Toddler Behaviour: What's Up With That?

Have you ever looked at your toddler with amazement, confusion or frustration, wondering why on earth they are doing what they are doing? I know I have.

I found babies so easy. Their cries generally meant one of a very small number of things -- they were hungry, they were tired, they were wet, they were cold, or they just needed to be held close.  But with toddlers, I often found myself scratching my head trying to figure them out. Sometimes it is fun, because they can be so unexpected and free. Other times, when we can't figure out what they want or why they are doing something, it can be downright frustrating.

When you find yourself asking -- Why is my toddler acting like that? What is up with that behaviour?   --  consider these factors:

  • Age-Appropriateness: Is your child's behaviour age appropriate? Our toddlers often act like toddlers. The problem, in a lot of cases, is that adults expect toddlers to understand a lot more or be able to handle a lot more than they can. If your toddler starts acting out, it may simply be that you are asking too much in that situation.

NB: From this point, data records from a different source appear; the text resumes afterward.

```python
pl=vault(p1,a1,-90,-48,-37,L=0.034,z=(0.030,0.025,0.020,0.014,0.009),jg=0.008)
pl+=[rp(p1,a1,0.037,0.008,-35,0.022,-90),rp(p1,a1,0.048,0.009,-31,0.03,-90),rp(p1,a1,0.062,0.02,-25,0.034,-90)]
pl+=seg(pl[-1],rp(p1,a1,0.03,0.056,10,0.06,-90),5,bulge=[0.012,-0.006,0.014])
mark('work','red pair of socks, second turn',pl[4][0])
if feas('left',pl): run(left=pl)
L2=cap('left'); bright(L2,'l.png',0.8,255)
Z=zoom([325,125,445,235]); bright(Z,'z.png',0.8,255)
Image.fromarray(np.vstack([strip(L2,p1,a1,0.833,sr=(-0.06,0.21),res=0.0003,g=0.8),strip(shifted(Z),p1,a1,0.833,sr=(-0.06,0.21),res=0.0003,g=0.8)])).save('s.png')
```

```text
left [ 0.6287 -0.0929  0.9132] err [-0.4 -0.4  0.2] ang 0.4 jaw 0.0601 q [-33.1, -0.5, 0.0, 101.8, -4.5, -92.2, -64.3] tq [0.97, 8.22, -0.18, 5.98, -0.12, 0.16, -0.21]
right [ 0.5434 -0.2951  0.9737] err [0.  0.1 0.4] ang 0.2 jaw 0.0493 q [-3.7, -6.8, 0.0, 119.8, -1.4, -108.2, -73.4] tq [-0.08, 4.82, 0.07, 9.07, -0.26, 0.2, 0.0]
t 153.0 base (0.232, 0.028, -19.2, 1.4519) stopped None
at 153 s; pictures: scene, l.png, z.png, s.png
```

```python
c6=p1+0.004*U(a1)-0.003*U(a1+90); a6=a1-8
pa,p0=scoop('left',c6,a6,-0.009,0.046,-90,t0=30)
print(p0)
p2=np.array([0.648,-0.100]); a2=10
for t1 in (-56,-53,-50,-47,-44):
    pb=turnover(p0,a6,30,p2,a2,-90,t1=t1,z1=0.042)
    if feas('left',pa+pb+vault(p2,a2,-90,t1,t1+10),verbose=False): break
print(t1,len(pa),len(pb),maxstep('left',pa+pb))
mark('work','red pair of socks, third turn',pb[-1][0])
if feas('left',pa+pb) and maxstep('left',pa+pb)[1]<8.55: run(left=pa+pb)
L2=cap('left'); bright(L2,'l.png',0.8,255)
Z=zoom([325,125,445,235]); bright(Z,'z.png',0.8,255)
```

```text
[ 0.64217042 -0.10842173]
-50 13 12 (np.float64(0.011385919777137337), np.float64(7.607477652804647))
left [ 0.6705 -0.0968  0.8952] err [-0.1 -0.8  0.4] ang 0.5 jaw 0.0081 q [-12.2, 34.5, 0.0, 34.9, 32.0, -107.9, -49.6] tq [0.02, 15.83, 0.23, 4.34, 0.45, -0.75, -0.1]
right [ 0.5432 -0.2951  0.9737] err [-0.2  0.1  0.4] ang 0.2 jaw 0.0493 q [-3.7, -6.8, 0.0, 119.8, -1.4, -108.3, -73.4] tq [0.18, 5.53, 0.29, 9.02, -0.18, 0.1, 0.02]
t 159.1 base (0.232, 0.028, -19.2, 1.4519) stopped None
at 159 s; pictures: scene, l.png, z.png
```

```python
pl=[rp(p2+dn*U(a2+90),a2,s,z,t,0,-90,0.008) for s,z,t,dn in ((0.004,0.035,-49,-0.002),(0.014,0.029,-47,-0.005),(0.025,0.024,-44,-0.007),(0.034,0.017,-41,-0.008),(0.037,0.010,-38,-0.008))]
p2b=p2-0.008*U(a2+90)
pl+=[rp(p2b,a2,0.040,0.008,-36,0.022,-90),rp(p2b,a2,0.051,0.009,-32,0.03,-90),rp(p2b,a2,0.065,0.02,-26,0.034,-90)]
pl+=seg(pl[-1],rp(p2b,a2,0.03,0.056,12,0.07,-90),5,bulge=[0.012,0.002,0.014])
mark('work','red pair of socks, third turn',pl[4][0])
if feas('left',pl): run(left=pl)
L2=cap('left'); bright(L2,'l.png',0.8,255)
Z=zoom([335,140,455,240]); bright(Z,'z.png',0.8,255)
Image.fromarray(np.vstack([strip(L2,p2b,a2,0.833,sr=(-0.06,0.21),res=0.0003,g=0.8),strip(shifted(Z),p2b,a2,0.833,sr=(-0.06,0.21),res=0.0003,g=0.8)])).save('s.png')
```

This is a scenario we found ourselves in often when we were in public with our toddlers. Sometimes, we really were pushing the limits of how much they could handle, how much we could throw their routine off, how late they could stay out, how patient they could be, and we often found out the hard way that we had pushed a bit too much. That doesn't mean that you can't try to do things with your toddler that are out of the ordinary (we often did), but it means that you need to be prepared for potential meltdowns and have a plan for how to deal with them in a way that is respectful to everyone involved.



  • Not Being Listened To: Your toddler probably notices you talking, but what are you saying? Are you talking at your toddler or are you speaking with your toddler? Are you taking the time to mirror what your toddler is saying or thinking or feeling, so that they know that they are being heard? Even if you have to say "no" when they want you to say "yes", helping them see that you do understand how they feel and have taken their perspective into consideration can make communication much smoother. You can also check out these tips from MaMammalia on speaking respectfully to your toddler.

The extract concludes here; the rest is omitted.